Forgetting that “eventually decreasing” is enough
- Wrong: Rejecting AST/error bound because the first couple of terms don’t decrease.
- Why wrong: The theorem requires decreasing for all sufficiently large $n$ .
- Fix: If needed, start applying the bound after the series becomes monotone.
Sign mistake on overestimate vs underestimate
- Wrong: Claiming the wrong direction (especially with odd/even partial sums).
- Why wrong: The remainder has the sign of term $n+1$ .
- Fix: Look at the next term’s sign. If $R_n>0$ then $S_n<S$ ; if $R_n<0$ then $S_n>S$ .
Solving the inequality but not rounding correctly
- Wrong: Getting $n>99$ and choosing $n=99$ .
- Why wrong: You need an integer $n$ that satisfies the strict inequality.
- Fix: Always round up to the next integer that works.
Confusing alternating-series error with Taylor’s Lagrange error
- Wrong: Using derivative-based Lagrange remainder when the problem is clearly about alternating series terms.
- Why wrong: Different hypotheses, different bounds.
- Fix: If the terms alternate and decrease to $0$ , the alternating bound is typically the fastest, simplest tool: $|R_n|\le b_{n+1}$ .

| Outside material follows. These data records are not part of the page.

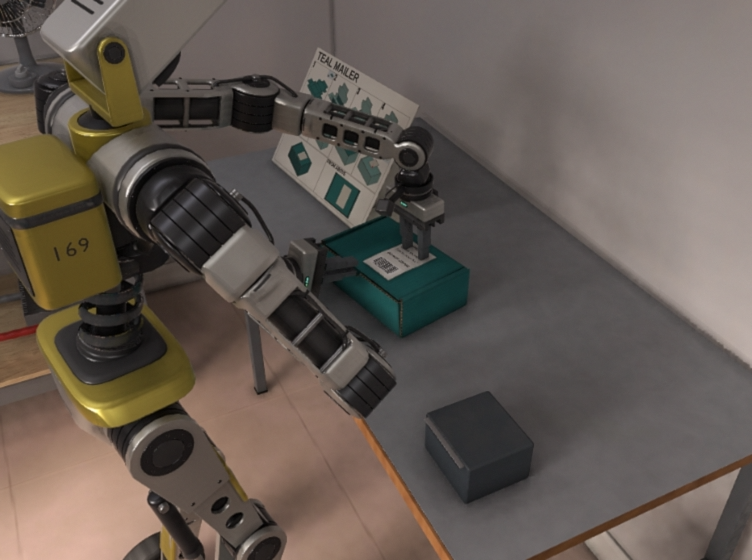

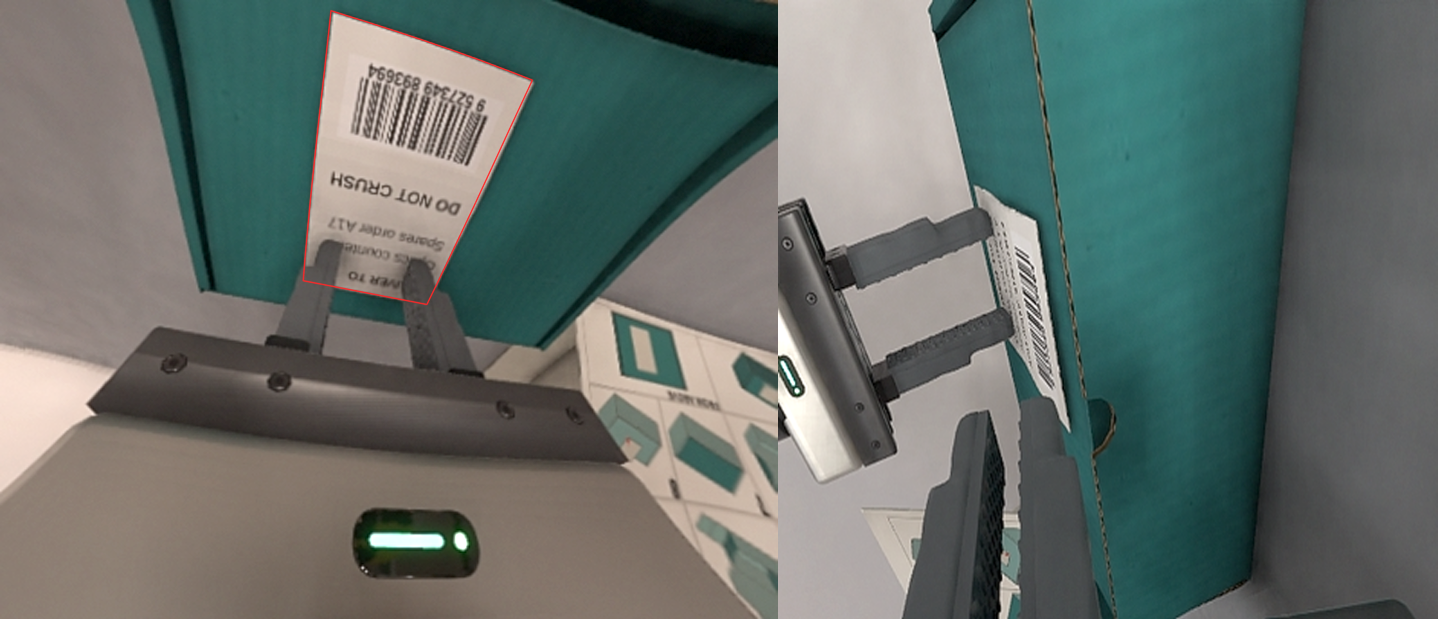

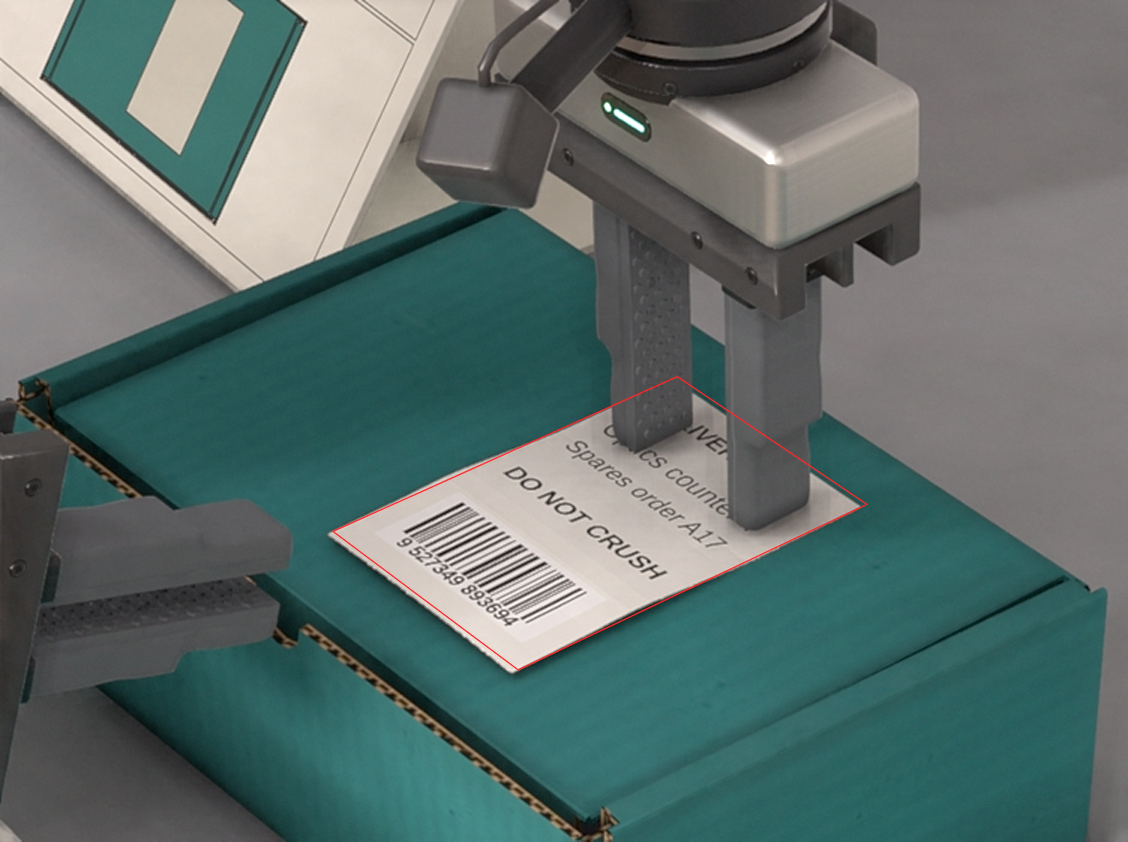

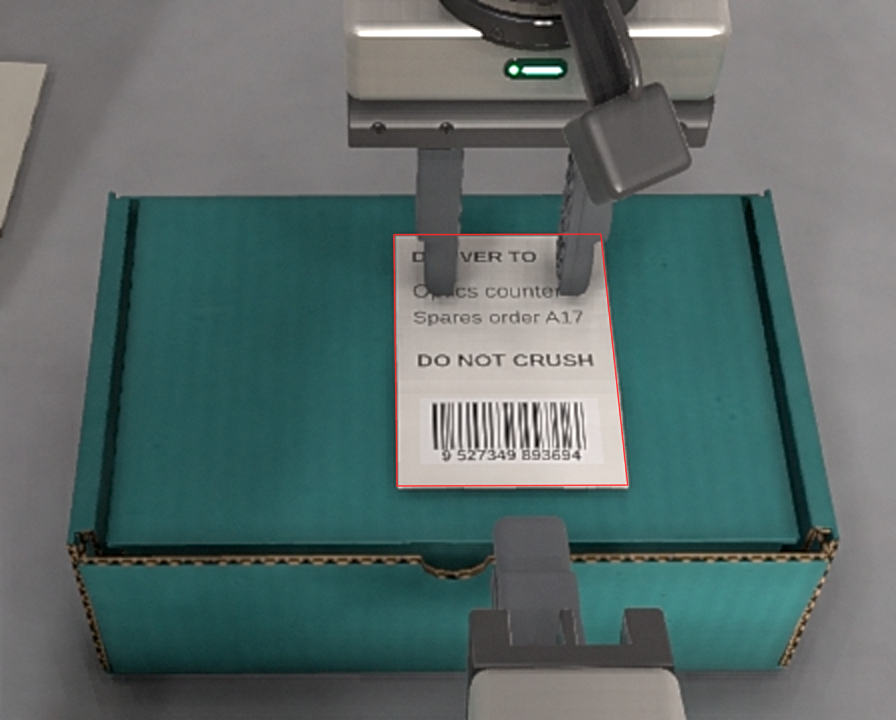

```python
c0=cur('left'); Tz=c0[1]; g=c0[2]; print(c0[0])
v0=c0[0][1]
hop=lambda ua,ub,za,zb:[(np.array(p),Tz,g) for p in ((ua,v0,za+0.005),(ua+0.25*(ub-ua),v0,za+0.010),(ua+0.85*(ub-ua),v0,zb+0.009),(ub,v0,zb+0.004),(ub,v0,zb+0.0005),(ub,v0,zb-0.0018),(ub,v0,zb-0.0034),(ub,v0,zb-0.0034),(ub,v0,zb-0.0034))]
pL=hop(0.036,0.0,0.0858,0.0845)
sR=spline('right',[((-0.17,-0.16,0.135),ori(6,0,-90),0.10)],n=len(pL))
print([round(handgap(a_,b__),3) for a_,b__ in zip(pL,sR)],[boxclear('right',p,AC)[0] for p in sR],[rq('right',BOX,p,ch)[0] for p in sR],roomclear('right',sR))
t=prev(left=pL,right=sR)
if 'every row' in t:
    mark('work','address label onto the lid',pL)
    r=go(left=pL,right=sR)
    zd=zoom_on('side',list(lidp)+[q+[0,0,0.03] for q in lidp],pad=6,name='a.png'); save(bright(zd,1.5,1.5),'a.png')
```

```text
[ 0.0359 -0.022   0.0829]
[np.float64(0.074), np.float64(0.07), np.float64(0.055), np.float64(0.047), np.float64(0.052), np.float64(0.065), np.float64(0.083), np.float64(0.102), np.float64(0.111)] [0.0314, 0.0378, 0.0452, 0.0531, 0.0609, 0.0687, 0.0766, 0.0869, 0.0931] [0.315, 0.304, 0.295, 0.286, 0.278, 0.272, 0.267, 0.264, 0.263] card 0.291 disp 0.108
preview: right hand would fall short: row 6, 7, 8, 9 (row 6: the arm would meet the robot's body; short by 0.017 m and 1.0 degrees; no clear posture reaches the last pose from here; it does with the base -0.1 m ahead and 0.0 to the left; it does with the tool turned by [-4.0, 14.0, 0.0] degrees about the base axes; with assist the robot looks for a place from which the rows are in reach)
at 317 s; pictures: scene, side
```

Memory Aids & Quick Tricks

Trick / mnemonic	What it helps you remember	When to use it
“Next term tells the error”	$\|R_n\|\le b_{n+1}$	Any alternating approximation
“Odd over, even under” (for series starting positive)	Over/under estimate pattern of $S_n$	When asked “overestimate or underestimate?”
“Flip to find $b_n$ ”	Write series as $(-1)^n b_n$ with $b_n\ge 0$	When the alternation is hidden (e.g., $(-1)^{n+1}$ or starting negative)
“Trap with two sums”	True sum lies between consecutive partial sums	When asked for an interval estimate

Quick sign check: determine the sign of term $n+1$ . That’s the sign of $R_n$ .

Quick Review Checklist

[ ] Can you rewrite the series as $\sum (-1)^n b_n$ with $b_n\ge 0$ ?
[ ] Did you verify $b_n$ is (eventually) decreasing and $\lim b_n=0$ ?
[ ] Do you know the error bound: $|S-S_n|=|R_n|\le b_{n+1}$ ?
[ ] For a desired error $\varepsilon$ , did you solve $b_{n+1}<\varepsilon$ and round up?
[ ] Can you state whether $S_n$ is an overestimate or underestimate by checking the sign of term $n+1$ ?
[ ] If needed, can you give an interval: $S_n - b_{n+1} < S < S_n + b_{n+1}$ (and tighten it using the sign/odd-even rule)?

You’ve got this—if you can spot $b_{n+1}$ quickly and track the sign of the next term, most AP questions on this become routine.